No — despite the name, this Long Island iced tea recipe contains no tea at all. The nickname comes from its color: a float of cola over the citrusy spirit base turns the glass the same amber shade as a tall glass of sweet iced tea.

Why is a Long Island Iced Tea so strong?

It stacks five different liquors — vodka, gin, rum, tequila and triple sec — into one glass, so even with modest 1/2-oz pours it carries roughly the alcohol of three standard drinks. Sip it slowly and treat it like the potent cocktail it is.

Can I make this Long Island iced tea recipe without a shaker?

Yes. Build everything except the cola directly in the ice-filled glass and stir well for 20 to 30 seconds to chill and combine, then top with cola. A shaker gives a colder, silkier result, but a bar spoon and a tall glass work fine in a pinch.

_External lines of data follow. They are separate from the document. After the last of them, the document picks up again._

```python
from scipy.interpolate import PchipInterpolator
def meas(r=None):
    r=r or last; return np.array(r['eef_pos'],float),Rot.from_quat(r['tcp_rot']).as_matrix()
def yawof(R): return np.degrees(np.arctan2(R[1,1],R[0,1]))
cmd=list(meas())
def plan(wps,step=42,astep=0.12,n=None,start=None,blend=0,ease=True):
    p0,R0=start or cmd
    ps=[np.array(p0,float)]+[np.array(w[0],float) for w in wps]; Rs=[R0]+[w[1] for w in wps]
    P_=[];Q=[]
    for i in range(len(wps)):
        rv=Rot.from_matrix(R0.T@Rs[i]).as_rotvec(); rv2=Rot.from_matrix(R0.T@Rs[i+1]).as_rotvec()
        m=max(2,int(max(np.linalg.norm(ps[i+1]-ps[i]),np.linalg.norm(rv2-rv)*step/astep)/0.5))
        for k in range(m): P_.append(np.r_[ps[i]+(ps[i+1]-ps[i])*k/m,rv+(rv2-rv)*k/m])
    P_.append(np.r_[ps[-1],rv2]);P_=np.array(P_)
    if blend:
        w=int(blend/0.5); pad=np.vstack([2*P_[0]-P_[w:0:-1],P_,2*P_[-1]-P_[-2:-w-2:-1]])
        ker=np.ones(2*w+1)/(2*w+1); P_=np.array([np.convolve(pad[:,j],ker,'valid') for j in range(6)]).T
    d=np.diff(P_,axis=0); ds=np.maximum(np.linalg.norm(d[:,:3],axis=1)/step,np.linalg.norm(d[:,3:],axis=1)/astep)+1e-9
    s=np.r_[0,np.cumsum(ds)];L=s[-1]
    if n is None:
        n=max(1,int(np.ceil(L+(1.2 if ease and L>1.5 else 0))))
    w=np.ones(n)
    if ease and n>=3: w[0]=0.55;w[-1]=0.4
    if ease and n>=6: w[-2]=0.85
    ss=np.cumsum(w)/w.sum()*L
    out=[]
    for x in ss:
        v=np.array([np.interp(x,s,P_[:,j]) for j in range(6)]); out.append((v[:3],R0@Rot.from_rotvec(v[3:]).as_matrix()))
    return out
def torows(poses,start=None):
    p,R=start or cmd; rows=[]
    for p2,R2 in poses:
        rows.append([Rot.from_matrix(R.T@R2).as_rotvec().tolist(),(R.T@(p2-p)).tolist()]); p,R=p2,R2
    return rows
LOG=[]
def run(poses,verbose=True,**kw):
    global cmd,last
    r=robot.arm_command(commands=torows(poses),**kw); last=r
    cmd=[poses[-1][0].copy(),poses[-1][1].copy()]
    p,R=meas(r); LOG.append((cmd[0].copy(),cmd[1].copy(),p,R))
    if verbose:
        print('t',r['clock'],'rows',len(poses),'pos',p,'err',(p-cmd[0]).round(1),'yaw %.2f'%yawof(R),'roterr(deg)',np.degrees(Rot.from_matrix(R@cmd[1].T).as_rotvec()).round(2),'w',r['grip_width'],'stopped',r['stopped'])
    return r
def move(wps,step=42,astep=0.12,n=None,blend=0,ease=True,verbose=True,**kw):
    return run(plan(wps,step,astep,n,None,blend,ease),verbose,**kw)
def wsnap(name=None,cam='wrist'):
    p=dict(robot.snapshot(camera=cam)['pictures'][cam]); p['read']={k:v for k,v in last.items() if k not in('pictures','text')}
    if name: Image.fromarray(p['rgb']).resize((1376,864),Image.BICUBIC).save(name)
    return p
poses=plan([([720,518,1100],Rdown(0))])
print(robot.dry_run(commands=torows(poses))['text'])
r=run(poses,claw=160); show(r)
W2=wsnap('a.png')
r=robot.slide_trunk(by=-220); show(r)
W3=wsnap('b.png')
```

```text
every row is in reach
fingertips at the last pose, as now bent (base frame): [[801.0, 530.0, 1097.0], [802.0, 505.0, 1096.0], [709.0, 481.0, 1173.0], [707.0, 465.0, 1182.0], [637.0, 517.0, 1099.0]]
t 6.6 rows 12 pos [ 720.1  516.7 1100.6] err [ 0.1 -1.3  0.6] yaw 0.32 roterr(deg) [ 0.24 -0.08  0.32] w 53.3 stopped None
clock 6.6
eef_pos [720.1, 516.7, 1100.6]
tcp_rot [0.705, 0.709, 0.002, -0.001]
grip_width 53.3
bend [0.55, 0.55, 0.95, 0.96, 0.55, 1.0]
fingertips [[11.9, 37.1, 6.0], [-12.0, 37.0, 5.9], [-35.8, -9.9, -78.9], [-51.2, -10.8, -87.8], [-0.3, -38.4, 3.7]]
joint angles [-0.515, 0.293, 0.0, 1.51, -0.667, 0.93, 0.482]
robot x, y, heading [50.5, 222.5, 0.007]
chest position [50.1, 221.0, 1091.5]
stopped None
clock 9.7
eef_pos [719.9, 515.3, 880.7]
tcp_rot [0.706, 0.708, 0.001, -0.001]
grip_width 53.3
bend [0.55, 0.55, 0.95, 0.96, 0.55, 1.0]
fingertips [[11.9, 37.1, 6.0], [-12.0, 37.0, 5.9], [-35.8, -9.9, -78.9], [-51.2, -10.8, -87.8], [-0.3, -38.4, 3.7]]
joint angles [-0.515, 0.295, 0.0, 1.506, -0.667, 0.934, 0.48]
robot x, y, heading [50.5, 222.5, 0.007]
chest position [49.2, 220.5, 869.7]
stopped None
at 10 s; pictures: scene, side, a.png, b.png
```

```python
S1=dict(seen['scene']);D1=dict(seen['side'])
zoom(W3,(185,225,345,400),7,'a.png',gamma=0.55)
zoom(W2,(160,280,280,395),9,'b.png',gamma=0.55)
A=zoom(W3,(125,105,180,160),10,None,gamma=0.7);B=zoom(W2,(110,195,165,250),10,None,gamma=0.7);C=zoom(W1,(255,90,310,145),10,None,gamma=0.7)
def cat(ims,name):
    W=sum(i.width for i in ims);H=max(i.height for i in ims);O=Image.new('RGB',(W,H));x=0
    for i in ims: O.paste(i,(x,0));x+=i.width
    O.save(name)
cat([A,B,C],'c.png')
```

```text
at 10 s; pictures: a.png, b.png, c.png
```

What kind of cola and citrus should I use?

Use a standard cola for the classic color and caramel sweetness, and always squeeze fresh lemon rather than bottled — fresh juice keeps the drink crisp instead of dull. Diet cola works if you want to trim a little sugar.

Can I batch it for a party?

Absolutely — combine the five spirits with the lemon juice and simple syrup in a pitcher scaled to your guest count, refrigerate, then pour over fresh ice and finish each glass with its own splash of cola so every drink stays fizzy.